Chicago Officials To Dedicate $6.8M To Build Monuments, Including One To Honor Police Torture Victims
Newly elected Chicago Mayor Brandon Johnson plans to use a $6.8 million grant from the Mellon Foundation to build eight new monuments, including one intended to honor the more than 100 Black men who were tortured by Chicago police officers.
The city agreed to build a memorial to the victims of brutal attacks orchestrated by disgraced chief of police Jon Burge and many officers who trained under him in 2015.
The monument is part of a broader package of “reparations” that includes payouts totaling $5.5 million to over 118 people, mostly innocent, who were beaten, electrocuted, or suffocated with plastic bags.

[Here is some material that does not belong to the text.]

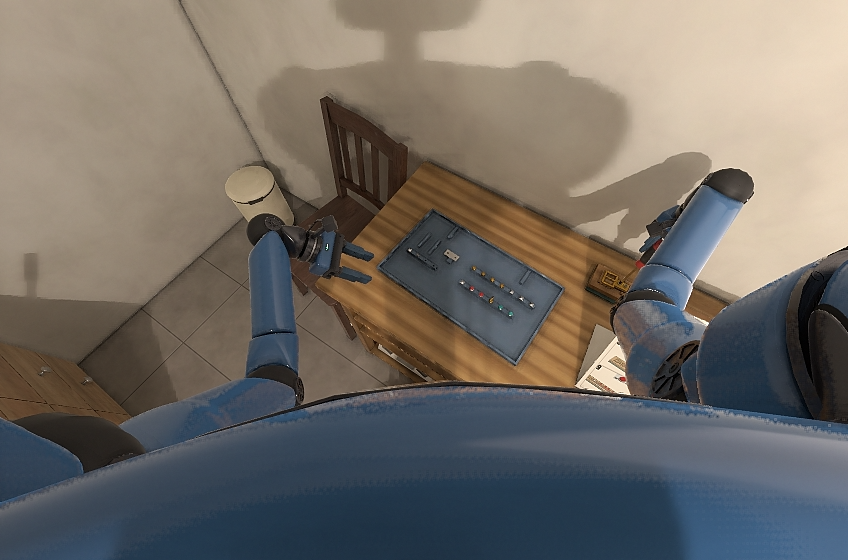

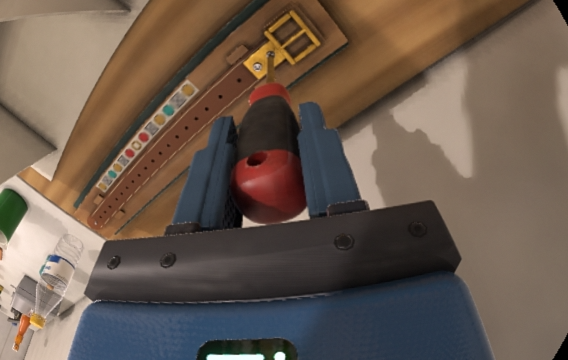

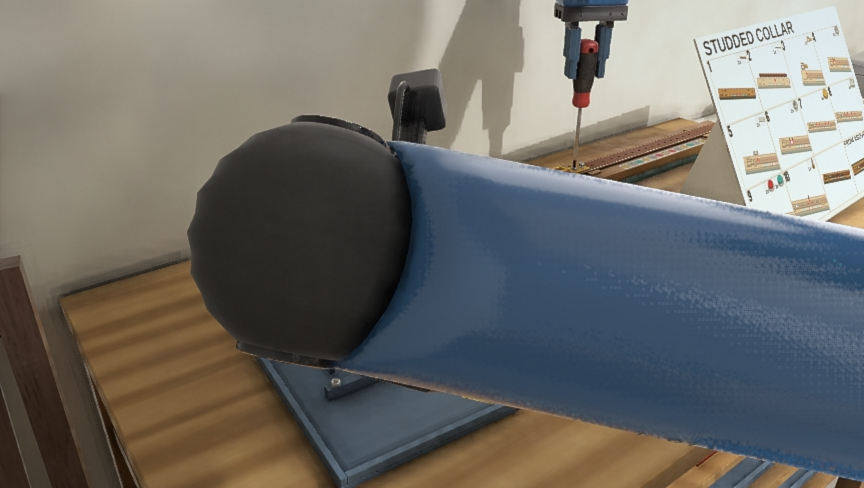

The city also made a commitment to include this dark piece of the Chicago Police Department’s history in the curriculum for 8th through 10th graders, according to WTTW News.

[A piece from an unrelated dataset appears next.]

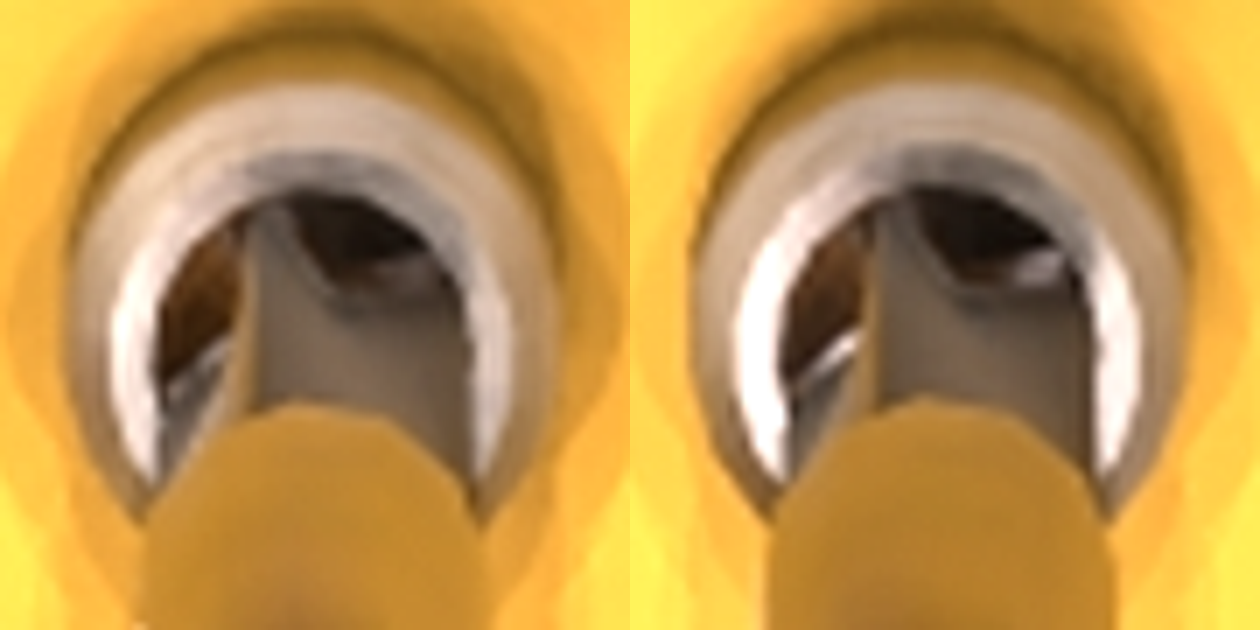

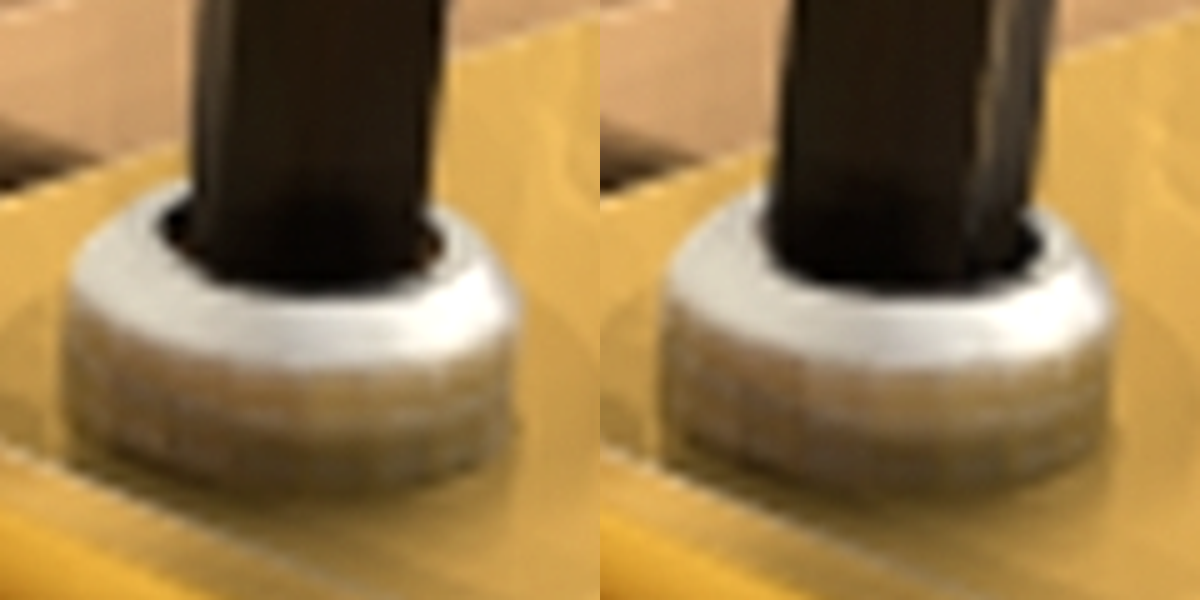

Johnson believesthe monument, aptly named The Chicago Torture Justice Memorial, will act as a reminder of the “tremendous harm” done not just not to “a generation but generations of people” by the “brutality of police” and help heal the wounds many city residents carry from the attacks.
“It is important that we capture that history in a physical way,” Johnson said. “The impact that it is going to have—it is not only educating a generation of how these systems fail and harm people, but we also have the ability to tell our stories with our art. See, when oppressors look to dominate people, they go after their history, their art and their culture. We’re not going to do that in Chicago.”
The other planned monuments include an honor for Mahalia Jackson, a commemoration of the Chicago Race Riots of 1919, a memorial for missing and murdered Black girls as well as a series of monuments that explore the settling of Chicago by Jean Baptiste Pointe Du Sable and the Native Americans who welcomed him to their land, according to ABC 7 Chicago.